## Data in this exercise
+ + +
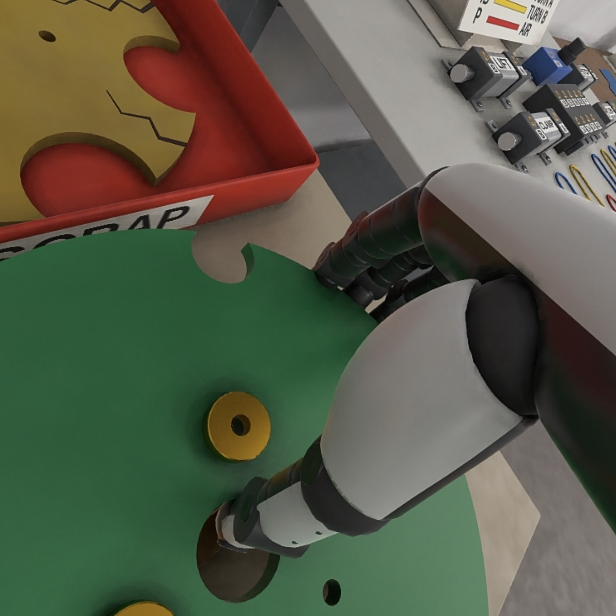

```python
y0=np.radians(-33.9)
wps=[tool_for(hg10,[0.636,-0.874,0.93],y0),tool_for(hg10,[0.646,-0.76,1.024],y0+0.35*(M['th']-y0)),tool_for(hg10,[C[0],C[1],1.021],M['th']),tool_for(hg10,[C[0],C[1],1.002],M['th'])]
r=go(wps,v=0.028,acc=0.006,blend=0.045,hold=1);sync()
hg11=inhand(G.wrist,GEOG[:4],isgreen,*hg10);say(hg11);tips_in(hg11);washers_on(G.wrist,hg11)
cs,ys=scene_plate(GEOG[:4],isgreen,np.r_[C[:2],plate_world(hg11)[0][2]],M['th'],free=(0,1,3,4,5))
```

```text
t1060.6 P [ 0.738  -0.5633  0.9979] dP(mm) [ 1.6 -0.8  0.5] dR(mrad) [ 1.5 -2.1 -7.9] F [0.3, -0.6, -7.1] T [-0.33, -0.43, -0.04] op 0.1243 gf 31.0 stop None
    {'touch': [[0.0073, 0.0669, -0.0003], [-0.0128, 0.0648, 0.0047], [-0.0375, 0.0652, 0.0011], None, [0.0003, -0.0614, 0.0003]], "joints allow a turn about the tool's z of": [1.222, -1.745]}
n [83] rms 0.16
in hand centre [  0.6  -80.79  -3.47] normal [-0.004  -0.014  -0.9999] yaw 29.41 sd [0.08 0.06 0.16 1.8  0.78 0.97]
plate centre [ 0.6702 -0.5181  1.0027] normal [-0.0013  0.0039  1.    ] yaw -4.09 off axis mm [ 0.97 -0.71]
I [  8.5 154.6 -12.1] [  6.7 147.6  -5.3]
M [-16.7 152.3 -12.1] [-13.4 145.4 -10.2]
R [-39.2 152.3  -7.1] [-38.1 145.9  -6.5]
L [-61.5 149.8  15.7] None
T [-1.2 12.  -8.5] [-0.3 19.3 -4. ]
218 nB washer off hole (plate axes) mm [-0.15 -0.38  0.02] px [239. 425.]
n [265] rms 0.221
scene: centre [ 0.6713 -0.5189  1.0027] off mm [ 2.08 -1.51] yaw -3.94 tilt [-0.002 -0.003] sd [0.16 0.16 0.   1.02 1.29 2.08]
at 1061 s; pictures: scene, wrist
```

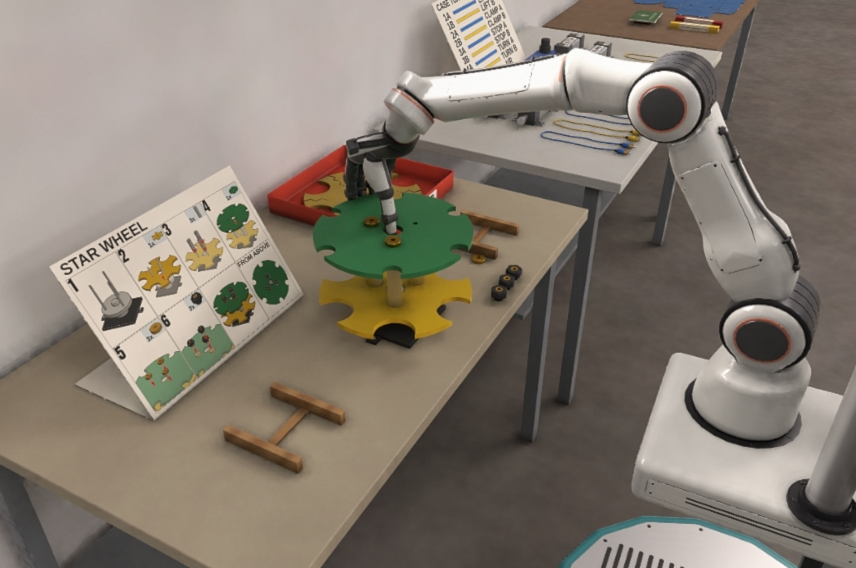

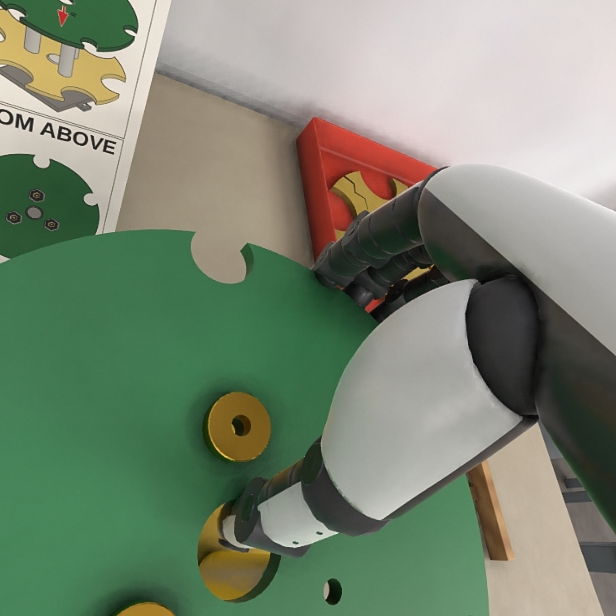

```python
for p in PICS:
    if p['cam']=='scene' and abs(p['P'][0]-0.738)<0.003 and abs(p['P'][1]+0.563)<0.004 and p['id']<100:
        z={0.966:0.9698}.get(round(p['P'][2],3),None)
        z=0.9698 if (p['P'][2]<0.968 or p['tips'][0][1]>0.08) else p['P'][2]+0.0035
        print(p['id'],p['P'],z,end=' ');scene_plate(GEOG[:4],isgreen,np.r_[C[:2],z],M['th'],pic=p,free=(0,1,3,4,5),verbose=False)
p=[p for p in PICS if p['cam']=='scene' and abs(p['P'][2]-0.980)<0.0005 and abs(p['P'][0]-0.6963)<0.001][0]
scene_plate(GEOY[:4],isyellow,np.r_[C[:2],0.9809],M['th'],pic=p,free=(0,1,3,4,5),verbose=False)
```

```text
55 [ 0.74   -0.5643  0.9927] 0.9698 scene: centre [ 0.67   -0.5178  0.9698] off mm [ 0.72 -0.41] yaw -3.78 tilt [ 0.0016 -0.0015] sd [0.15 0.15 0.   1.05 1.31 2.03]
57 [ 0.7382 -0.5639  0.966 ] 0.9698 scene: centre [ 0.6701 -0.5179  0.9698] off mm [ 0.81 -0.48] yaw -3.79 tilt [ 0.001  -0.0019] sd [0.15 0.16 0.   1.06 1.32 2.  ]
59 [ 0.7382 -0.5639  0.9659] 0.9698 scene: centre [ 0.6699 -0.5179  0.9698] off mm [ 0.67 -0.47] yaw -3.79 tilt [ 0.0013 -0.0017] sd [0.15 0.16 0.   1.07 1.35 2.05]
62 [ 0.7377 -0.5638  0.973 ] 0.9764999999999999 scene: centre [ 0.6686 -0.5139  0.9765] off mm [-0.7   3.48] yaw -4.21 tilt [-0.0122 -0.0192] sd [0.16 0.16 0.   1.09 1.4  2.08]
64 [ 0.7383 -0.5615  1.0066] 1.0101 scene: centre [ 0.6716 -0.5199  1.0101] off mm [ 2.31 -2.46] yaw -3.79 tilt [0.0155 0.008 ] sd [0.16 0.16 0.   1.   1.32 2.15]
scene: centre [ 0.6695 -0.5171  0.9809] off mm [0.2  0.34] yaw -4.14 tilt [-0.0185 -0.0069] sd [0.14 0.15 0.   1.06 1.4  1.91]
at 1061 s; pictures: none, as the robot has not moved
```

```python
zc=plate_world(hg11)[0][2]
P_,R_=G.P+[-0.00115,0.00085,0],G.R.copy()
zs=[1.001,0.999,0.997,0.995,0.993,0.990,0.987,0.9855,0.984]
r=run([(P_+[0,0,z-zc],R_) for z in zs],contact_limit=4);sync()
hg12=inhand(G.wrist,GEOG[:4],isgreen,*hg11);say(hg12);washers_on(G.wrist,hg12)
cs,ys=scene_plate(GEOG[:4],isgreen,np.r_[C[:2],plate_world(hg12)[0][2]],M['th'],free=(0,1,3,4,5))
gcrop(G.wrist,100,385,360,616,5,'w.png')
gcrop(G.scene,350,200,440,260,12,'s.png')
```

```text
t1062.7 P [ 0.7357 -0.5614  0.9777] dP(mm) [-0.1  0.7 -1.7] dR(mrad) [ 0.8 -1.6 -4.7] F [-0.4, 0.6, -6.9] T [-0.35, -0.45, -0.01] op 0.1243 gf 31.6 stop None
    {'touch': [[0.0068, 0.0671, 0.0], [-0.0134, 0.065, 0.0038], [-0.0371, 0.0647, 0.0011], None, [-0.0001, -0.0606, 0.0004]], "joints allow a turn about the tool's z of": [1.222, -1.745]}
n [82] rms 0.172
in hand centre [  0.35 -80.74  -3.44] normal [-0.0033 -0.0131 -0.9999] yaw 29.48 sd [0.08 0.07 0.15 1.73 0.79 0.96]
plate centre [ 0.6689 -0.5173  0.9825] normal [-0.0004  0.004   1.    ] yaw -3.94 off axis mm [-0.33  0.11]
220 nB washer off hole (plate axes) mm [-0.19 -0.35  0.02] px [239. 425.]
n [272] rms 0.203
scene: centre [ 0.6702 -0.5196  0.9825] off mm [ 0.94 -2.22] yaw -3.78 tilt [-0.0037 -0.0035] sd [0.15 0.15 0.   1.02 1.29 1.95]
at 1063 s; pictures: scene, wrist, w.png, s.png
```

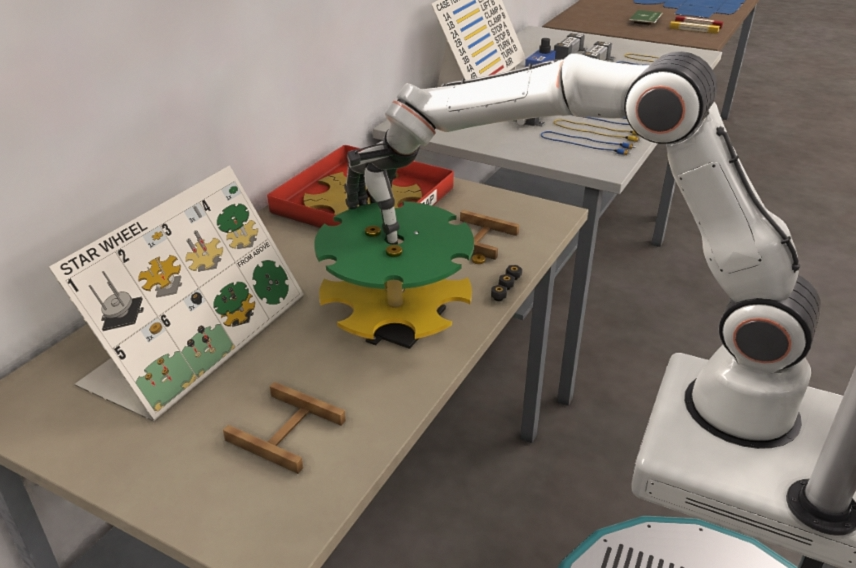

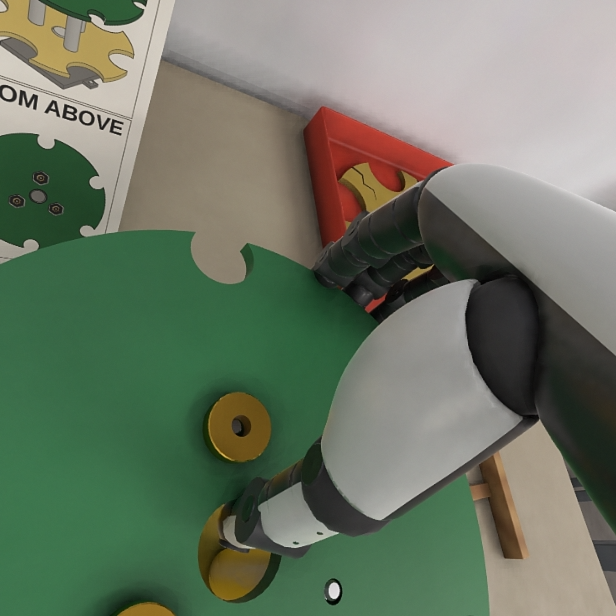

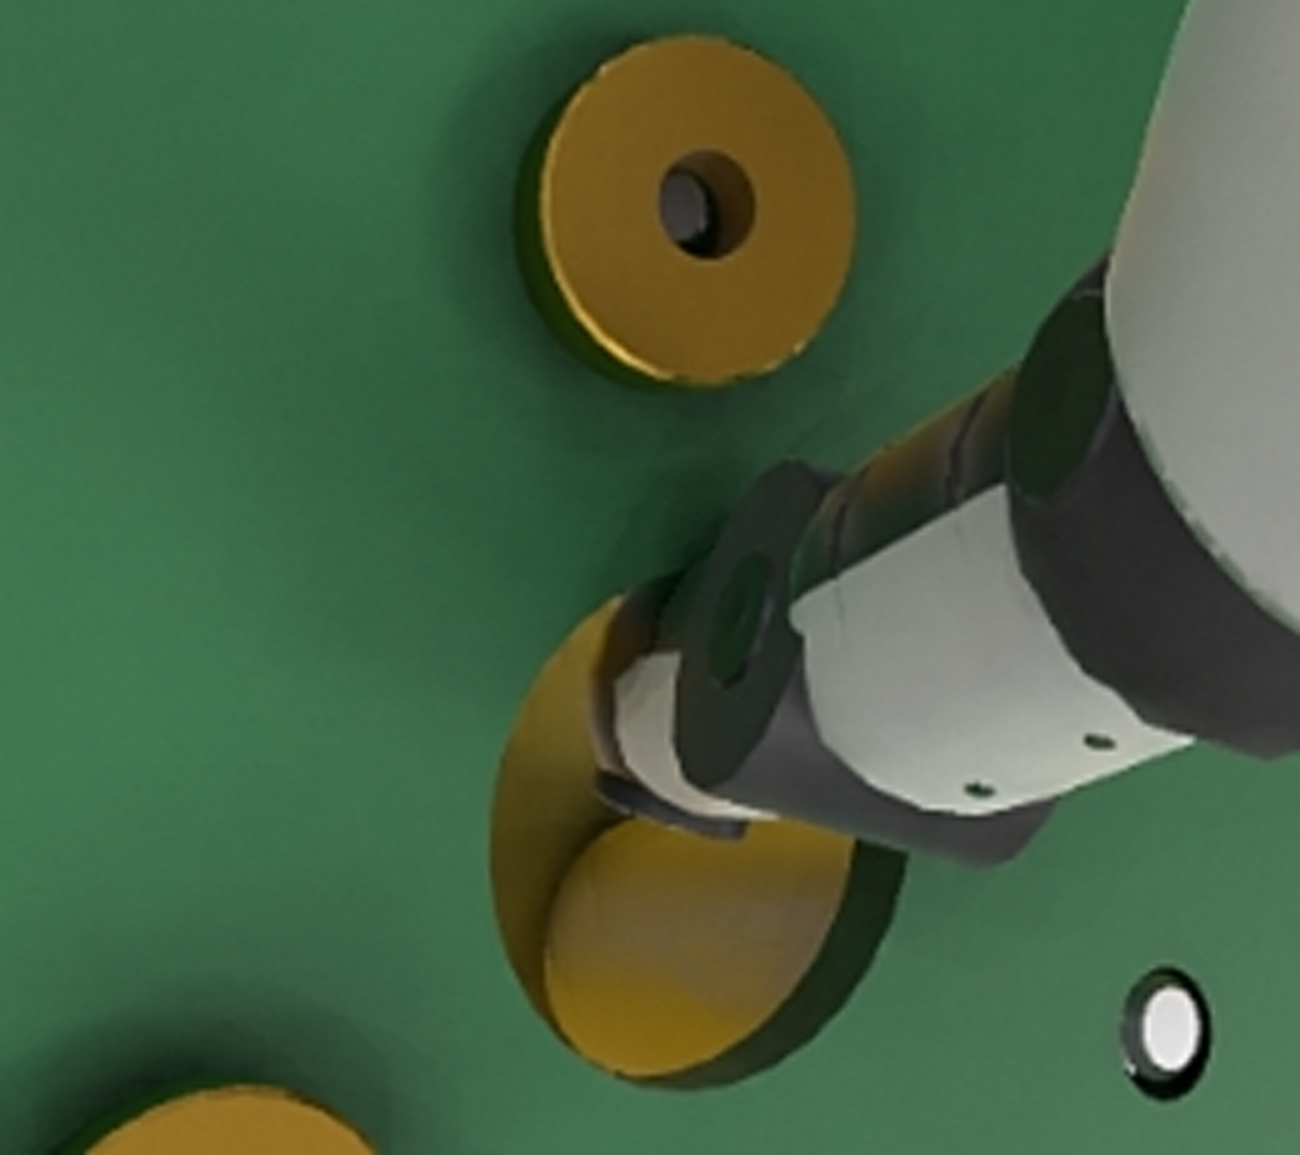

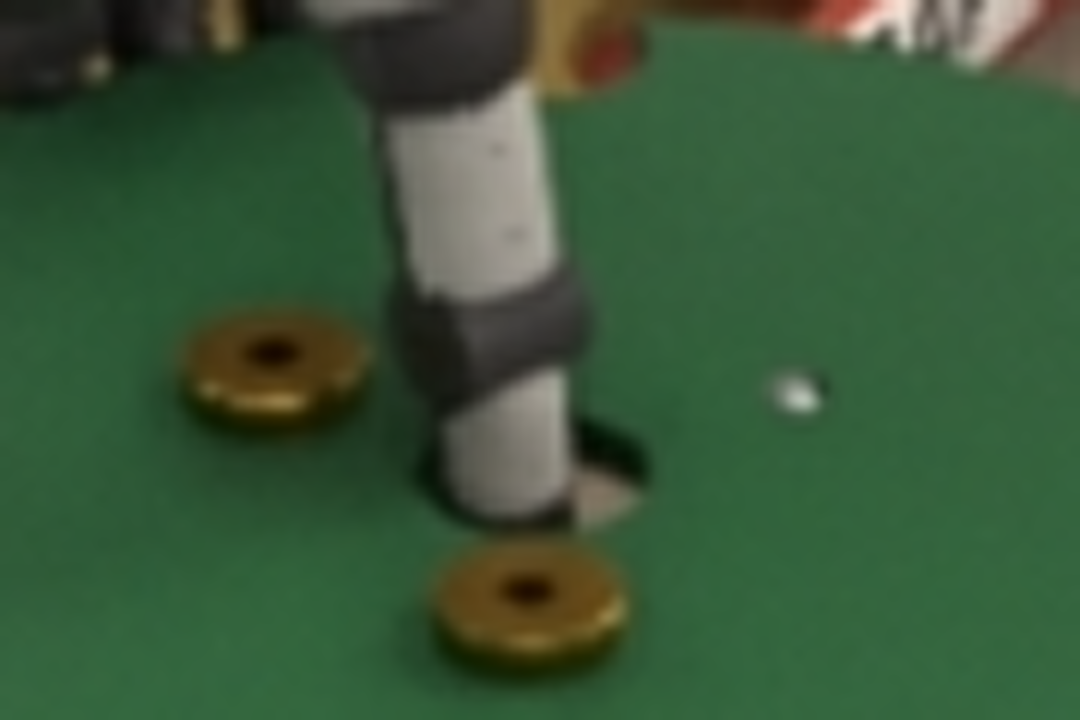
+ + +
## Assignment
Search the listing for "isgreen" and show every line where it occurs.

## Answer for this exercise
hg11=inhand(G.wrist,GEOG[:4],isgreen,*hg10);say(hg11);tips_in(hg11);washers_on(G.wrist,hg11)
cs,ys=scene_plate(GEOG[:4],isgreen,np.r_[C[:2],plate_world(hg11)[0][2]],M['th'],free=(0,1,3,4,5))
        print(p['id'],p['P'],z,end=' ');scene_plate(GEOG[:4],isgreen,np.r_[C[:2],z],M['th'],pic=p,free=(0,1,3,4,5),verbose=False)
hg12=inhand(G.wrist,GEOG[:4],isgreen,*hg11);say(hg12);washers_on(G.wrist,hg12)
cs,ys=scene_plate(GEOG[:4],isgreen,np.r_[C[:2],plate_world(hg12)[0][2]],M['th'],free=(0,1,3,4,5))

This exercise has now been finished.